Hornborg writes and talked in his lecture about how the nation state is not an appropriate unit of analysis in environmental history, that the material flows in the world-system ought to be under scrutiny instead. I agree with this, but do recognize, like some of my class mates, that the nation state has political agency and is therefore still important to deal with as an environmental historian. I do not believe the two has to mutually exclude each other – an environmental historian can focus on the nation state and still recognize the importance of material flows in the world-system as central to that nation state. I believe maybe that Hornborg’s position – focusing on flows – is more pertinent in the history of more recent times than older times. The last thirty years or so, since the dawn of the neoliberal era, the autonomy of the nation state and the importance of borders has descreased, at least in the west. International constallations, like the EU and AU, IMF and the World Bank, has grown in importance. At the same time, the political spectrum has shrunk, and political parties from left to right are generally agreeing on most part when it comes to the general definitions of problems in society, and are fighting over details in how to address those problems. To put it simply: in a world governed more by capitalism and free trade, rather than impregnable nation state protectionism, it grows more important that historical analysis takes material flows in the world-system as starting point of analysis rather than the nation state.

December 18, 2014 at 14:58 #15783
 Markus

Comment on Ellen Lindh’s reflection, Alf Hornborg, March 3, 2014

You point out the two things I too see as Hornborg’s greatest contribution to the debate about what global environmental history can be, namely that a world-system approach can deepen our understanding of environmental change over time, and that the nation state as the unit of analysis does not sufficiently explain environmental change. With this said, I find your point of “micro history” being lost, or forgotten, in the effort to find the “macro history” interesting and important.
I believe this to be a problem with calling our discipline “global”. Calling our discipline, and our program, “global” environmental history is of course in critique of the nation state perspective on history, encouraging us to look beyond the man-made borders in our persuit to understand environmental change. But at the same time, the word seems to me a bit ill-chosen exactly because it implies a global approach. It sounds like the history of empires and continents, with gargantuan statistics of flows and interconnections. It does not sound like the history of the particular, the “micro”.
The way I think about it, “global” in this context is exactly what Hornborg is arguing for, that is, that a fundamental understanding of environmental history is that things separated in space and time are still connected.
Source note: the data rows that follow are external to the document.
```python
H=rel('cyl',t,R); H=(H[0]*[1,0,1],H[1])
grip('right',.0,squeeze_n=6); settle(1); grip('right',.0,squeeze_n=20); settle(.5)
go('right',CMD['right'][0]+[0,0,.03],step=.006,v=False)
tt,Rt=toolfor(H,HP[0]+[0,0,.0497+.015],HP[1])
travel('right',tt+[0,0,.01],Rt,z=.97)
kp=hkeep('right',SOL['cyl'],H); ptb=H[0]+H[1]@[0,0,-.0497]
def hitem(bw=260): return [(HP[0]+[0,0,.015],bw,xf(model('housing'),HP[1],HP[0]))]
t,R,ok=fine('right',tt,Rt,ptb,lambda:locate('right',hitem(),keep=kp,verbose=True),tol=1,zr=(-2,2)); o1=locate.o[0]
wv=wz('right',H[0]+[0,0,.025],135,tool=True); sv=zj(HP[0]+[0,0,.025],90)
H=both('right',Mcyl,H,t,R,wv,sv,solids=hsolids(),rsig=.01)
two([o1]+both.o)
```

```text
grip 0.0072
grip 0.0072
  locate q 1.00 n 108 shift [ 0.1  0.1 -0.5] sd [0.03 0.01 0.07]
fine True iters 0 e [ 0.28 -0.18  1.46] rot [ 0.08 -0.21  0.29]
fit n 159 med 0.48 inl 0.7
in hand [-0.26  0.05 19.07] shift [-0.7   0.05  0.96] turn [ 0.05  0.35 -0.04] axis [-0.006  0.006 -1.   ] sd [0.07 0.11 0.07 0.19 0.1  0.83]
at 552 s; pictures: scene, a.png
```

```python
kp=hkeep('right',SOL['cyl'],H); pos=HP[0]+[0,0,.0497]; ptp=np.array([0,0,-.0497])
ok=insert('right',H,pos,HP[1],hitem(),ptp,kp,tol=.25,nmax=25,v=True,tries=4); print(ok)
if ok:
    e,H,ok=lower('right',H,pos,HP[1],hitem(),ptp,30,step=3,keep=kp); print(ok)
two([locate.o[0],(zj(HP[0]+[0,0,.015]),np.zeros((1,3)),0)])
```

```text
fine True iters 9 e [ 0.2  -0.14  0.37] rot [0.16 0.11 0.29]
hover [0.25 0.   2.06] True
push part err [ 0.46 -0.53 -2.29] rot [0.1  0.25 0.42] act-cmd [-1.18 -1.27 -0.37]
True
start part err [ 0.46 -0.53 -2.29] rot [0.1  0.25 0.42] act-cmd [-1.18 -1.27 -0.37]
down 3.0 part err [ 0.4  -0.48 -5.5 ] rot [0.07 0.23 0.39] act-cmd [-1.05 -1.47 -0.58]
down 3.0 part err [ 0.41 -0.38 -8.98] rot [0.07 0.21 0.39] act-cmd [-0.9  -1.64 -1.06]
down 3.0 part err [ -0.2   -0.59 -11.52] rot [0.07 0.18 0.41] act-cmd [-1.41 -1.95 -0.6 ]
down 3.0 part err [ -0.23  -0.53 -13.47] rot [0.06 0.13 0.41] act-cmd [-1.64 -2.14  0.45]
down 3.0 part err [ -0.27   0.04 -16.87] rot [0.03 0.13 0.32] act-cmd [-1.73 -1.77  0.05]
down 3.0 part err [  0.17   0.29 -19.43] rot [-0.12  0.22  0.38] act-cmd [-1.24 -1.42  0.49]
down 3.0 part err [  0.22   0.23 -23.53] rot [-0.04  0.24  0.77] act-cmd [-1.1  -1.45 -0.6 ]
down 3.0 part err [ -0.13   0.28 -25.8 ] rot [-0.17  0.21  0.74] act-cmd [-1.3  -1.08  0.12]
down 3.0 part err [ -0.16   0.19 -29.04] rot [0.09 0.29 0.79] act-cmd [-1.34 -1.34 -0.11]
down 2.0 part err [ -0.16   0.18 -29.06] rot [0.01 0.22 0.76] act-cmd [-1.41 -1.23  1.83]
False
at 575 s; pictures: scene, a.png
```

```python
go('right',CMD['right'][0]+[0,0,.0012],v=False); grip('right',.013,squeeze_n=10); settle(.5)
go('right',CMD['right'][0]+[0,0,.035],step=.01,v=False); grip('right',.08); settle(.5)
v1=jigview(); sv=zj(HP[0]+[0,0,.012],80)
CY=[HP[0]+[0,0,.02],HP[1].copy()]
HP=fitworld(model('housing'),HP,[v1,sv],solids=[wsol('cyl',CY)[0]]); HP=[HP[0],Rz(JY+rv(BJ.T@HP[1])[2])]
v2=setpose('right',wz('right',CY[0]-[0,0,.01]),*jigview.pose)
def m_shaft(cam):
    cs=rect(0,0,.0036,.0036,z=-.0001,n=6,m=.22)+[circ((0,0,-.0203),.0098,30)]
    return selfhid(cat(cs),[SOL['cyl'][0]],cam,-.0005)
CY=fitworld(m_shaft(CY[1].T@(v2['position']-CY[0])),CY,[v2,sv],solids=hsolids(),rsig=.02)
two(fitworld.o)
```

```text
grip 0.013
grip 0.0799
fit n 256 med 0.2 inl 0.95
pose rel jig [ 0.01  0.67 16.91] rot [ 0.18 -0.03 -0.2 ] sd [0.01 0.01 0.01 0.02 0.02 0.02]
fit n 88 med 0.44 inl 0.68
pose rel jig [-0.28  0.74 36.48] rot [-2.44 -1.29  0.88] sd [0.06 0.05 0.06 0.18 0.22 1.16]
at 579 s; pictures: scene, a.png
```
Mining in South America has an impact on the forests in Europe, for instance. But many times when I have had to explain what it is that I am studying to someone, it has been obvious to me that the term “global” is anything but intuitive for people not familiar with the discipline of history. In their ears, it sounds like my discipline is one intent on producing histories of “the world”. I think this to be unfortunate since many people are not really interested in “world histories” at all. I think perhaps there can be other terms that are more apt. Maybe “systemic environmental history” could work since it is the (world-) systemic approach to history that we are talking about. The drawback then would be that “systemic” sound like a methodological standpoint, that this is a history of computor models and excel sheets rather than narratives. I think maybe, therefore, the best approach would be to get rid of the whole “global” thing all together and simply call our subject “environmental history”. The systemic and global nature of a history of the environment is implicit anyway.